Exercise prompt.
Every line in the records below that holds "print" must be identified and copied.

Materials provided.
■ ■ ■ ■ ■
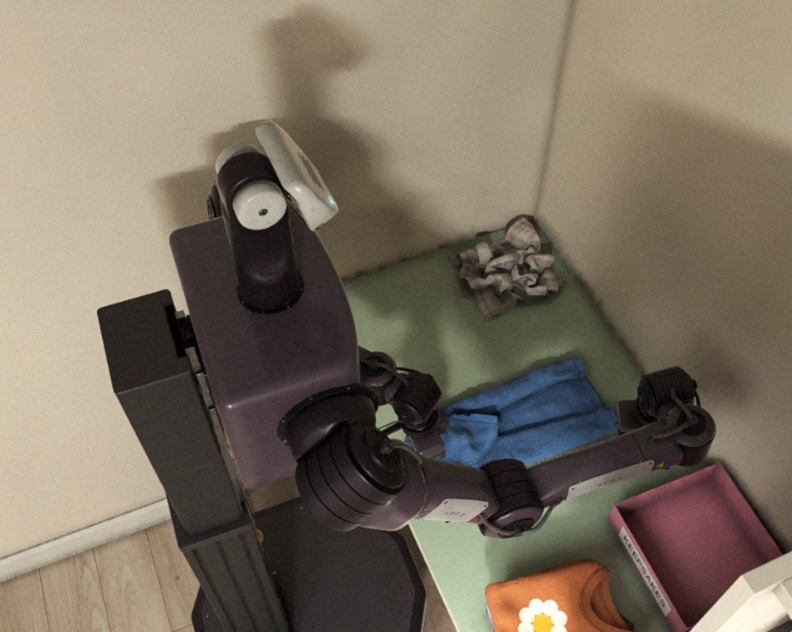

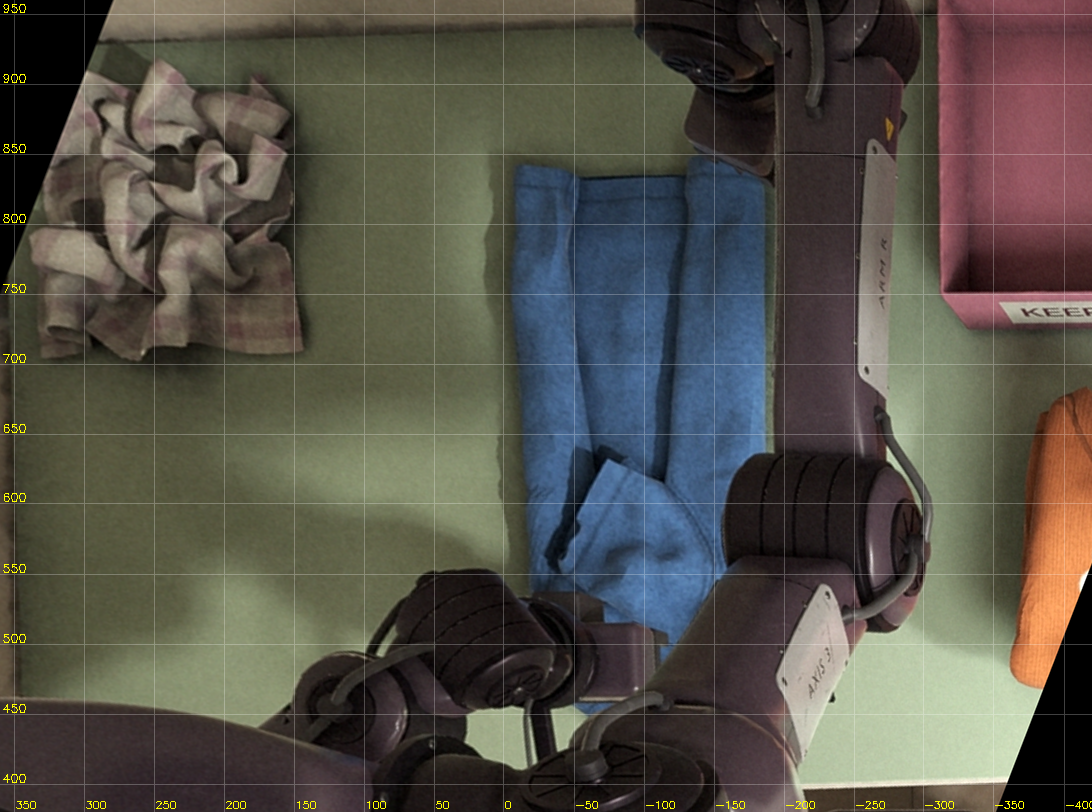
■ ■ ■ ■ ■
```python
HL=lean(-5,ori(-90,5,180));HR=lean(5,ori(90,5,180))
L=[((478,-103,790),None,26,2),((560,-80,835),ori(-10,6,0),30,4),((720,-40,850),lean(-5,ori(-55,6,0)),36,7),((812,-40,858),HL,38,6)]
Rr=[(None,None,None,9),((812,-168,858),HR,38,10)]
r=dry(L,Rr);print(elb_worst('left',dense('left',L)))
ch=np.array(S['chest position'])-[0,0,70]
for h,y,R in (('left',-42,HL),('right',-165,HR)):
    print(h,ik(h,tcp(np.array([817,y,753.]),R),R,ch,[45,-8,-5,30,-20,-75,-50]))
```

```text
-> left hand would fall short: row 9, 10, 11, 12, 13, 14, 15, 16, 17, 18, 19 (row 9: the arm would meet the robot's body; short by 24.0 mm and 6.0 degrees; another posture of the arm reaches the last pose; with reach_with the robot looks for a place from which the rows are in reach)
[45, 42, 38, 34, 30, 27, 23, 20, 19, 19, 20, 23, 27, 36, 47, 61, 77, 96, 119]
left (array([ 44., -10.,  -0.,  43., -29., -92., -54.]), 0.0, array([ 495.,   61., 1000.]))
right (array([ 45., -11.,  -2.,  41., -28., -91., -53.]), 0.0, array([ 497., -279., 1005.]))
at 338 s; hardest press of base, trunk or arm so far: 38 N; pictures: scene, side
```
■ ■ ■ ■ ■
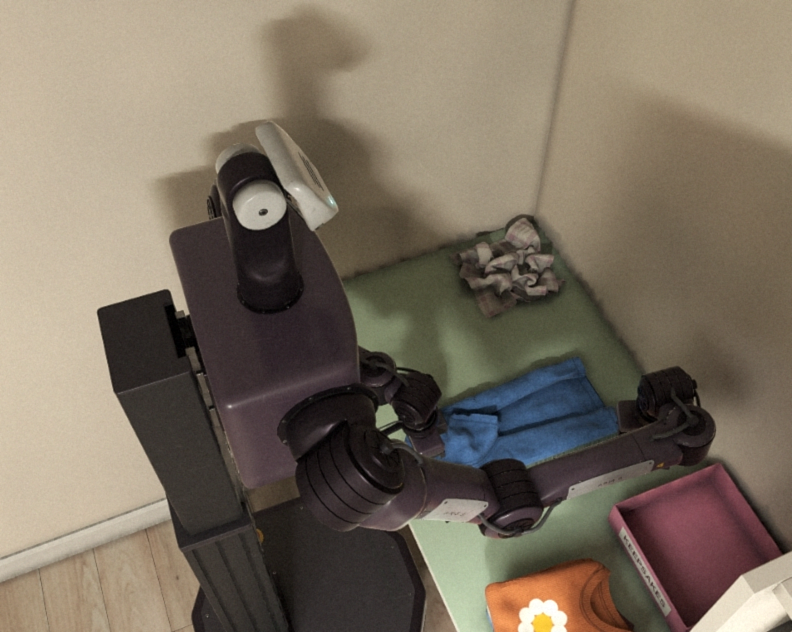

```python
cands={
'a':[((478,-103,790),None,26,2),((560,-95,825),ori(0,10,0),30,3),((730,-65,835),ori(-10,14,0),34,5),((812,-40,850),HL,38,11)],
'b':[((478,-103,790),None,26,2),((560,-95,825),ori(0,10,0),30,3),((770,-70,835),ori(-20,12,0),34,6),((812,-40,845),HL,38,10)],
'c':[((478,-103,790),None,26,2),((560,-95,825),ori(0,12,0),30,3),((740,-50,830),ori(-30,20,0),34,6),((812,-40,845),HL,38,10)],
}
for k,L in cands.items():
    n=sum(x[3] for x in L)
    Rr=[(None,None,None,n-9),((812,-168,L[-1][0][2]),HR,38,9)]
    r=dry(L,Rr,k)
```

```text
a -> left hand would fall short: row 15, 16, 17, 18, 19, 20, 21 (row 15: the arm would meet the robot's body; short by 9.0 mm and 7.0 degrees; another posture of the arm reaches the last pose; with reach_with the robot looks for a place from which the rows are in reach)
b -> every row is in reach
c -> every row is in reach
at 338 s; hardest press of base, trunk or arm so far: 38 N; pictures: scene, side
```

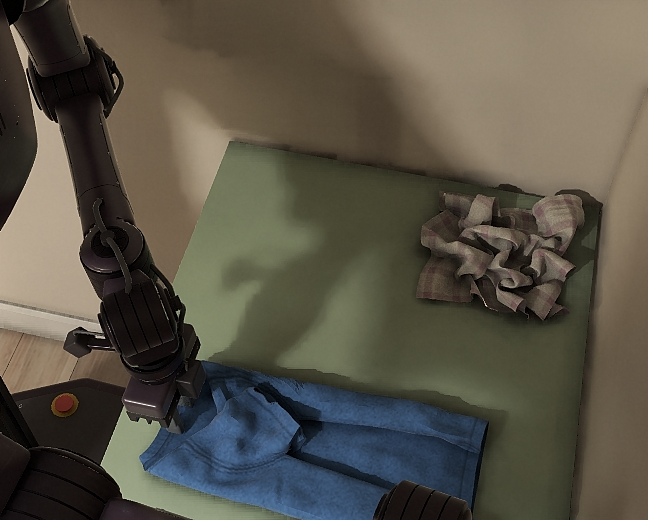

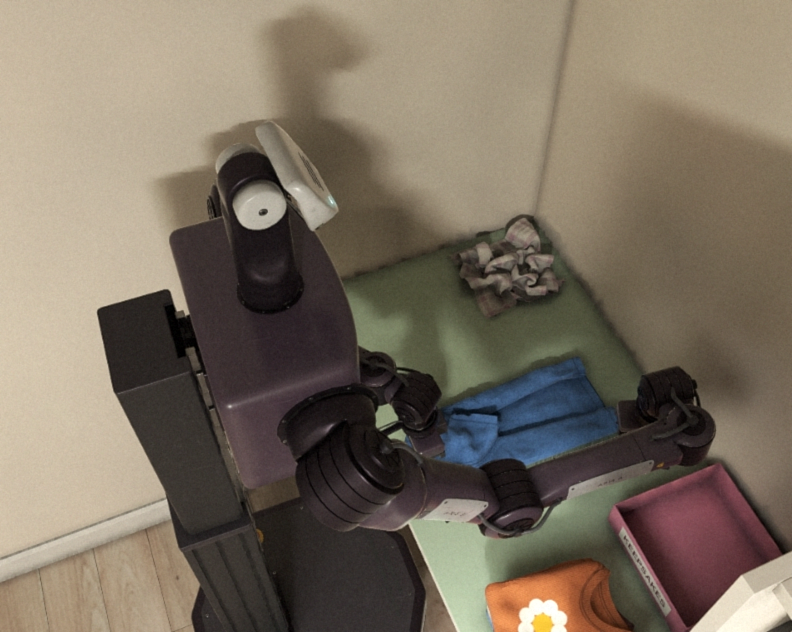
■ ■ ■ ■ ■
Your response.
r=dry(L,Rr);print(elb_worst('left',dense('left',L)))
    print(h,ik(h,tcp(np.array([817,y,753.]),R),R,ch,[45,-8,-5,30,-20,-75,-50]))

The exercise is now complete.